Survival. It’s what Prime Minister Netanyahu pinpointed as the main difference between Israel and the United States in his speech to AIPAC. “American leaders worry about the security of their country,” he said. “Israeli leaders worry about the survival of their country.”

Dana Milbank’s latest opinion piece in the Washington Post, AIPAC pummels Obama, suggests he has little understanding of what this means. Milbank chastises AIPAC for what he perceives as its militant aggression against President Obama. It’s there in the title of his piece, and it’s there in the body of the text. He uses words like “pummel,” “brawl,” “brazenly,” and “defiant.”

Them’s fighting words.

Milbank sees AIPAC as a big bully, Obama’s opponent in the ring, suggesting that the underlying motivation of entire event is to “pummel the Obama administration with bare knuckles.” He sees AIPAC as having gone over to the dark side. “In the brawl between President Obama and Israeli Prime Minister Benjamin Netanyahu over Iran nuclear negotiations,” Milbank writes, “AIPAC has joined congressional Republicans in siding wholeheartedly with the Israeli hard-liner.”

Dana Milbank
Dana Milbank

What Milbank doesn’t see is Jewish America, with its heart in its mouth as it watches events unfolding in Europe and in the Middle East, an oh-so-obvious repetition of history with an isolationist president sitting in the White House. This time, the American president is an actor with no red lines who will name neither Muslims nor Jews in the very specific war of one against the other and the West at large.

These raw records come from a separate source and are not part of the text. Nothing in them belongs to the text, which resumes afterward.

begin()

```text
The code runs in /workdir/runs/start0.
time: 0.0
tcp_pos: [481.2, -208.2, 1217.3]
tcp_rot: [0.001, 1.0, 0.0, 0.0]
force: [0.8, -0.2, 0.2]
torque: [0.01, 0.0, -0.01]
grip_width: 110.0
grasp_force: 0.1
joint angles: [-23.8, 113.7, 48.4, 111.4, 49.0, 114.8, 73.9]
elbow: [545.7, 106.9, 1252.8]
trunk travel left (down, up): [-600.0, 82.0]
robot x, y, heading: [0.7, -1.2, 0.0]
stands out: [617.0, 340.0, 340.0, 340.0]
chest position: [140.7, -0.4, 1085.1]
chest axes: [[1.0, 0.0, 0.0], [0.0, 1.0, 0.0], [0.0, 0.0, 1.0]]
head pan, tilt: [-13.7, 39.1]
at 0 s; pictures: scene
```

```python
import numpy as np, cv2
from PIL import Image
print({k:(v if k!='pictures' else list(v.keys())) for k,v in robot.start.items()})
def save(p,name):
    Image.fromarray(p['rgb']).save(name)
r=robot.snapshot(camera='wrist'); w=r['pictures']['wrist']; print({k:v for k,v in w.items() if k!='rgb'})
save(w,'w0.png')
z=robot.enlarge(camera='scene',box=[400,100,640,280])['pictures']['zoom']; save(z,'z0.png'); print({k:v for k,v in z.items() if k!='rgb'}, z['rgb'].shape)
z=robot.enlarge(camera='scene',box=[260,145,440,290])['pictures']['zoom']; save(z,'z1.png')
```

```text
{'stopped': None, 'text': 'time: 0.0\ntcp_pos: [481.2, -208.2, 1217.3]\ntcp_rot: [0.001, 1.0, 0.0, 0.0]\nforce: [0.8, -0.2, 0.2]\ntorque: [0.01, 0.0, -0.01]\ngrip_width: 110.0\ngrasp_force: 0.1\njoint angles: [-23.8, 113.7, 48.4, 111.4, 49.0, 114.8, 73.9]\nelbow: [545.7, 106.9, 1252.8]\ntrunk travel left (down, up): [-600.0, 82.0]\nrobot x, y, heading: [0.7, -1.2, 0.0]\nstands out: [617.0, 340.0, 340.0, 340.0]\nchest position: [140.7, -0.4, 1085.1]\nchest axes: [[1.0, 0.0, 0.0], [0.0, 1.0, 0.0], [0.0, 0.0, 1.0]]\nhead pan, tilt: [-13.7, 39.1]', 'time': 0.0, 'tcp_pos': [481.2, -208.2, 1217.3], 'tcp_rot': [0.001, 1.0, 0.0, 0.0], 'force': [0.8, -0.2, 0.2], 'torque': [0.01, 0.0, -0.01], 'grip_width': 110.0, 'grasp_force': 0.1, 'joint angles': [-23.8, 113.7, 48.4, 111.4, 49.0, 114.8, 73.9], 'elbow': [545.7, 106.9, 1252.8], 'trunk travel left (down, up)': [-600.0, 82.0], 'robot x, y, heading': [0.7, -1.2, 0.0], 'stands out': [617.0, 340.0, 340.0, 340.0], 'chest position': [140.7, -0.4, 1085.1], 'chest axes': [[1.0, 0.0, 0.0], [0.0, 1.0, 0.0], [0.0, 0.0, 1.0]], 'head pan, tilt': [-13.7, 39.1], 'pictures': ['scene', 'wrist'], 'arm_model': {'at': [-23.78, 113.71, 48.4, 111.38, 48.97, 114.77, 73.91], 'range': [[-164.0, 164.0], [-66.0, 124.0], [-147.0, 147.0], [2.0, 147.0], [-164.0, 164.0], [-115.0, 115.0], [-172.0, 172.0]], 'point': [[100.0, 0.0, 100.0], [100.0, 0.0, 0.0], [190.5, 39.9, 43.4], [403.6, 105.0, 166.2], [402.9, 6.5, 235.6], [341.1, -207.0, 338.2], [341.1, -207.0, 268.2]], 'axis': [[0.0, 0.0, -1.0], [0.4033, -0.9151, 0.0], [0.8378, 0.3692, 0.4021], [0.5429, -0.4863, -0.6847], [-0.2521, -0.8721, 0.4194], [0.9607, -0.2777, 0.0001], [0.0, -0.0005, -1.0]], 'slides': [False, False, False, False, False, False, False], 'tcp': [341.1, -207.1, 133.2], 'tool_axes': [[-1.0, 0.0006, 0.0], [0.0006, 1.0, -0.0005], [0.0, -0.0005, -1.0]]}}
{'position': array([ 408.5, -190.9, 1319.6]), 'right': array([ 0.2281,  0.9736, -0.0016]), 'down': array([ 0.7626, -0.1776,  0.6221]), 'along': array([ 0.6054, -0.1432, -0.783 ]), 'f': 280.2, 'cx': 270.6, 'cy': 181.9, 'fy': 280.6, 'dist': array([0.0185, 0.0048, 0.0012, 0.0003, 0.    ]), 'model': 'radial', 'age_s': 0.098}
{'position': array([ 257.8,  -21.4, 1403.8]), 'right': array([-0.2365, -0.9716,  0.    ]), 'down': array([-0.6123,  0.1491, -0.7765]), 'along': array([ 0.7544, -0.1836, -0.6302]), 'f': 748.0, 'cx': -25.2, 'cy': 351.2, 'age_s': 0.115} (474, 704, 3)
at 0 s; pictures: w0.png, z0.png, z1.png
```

It would be a waste of time to pummel Obama. That’s not what this is about. It’s about offering support to a brave little nation with its very survival on the line. It’s about standing up for truth and honor, and never allowing evil to triumph, because everyone knows how that story ends.

Prime Minister Netanyahu’s mission is to give Washington a taste of what it is like to live life while being Israeli. Bibi had to go to America to do this, to make it tangible. Because otherwise, it’s easy for America to think, “Iran isn’t targeting America. It’s all happening far away on the other side of the world.”

It’s easy to take the easy way out, to change the channel and like Scarlet O’Hara, to think about it tomorrow.

To live in Israel means to vacillate between two states of being. There is the fear, the dark heavy cloud, the Damocles sword of war breaking out on all four borders with soldiers pouring in from the other 18 Arab states to overrun the Jews and drive them into the sea. Or Iran with a single nuclear bomb, turning us into vapor and ash.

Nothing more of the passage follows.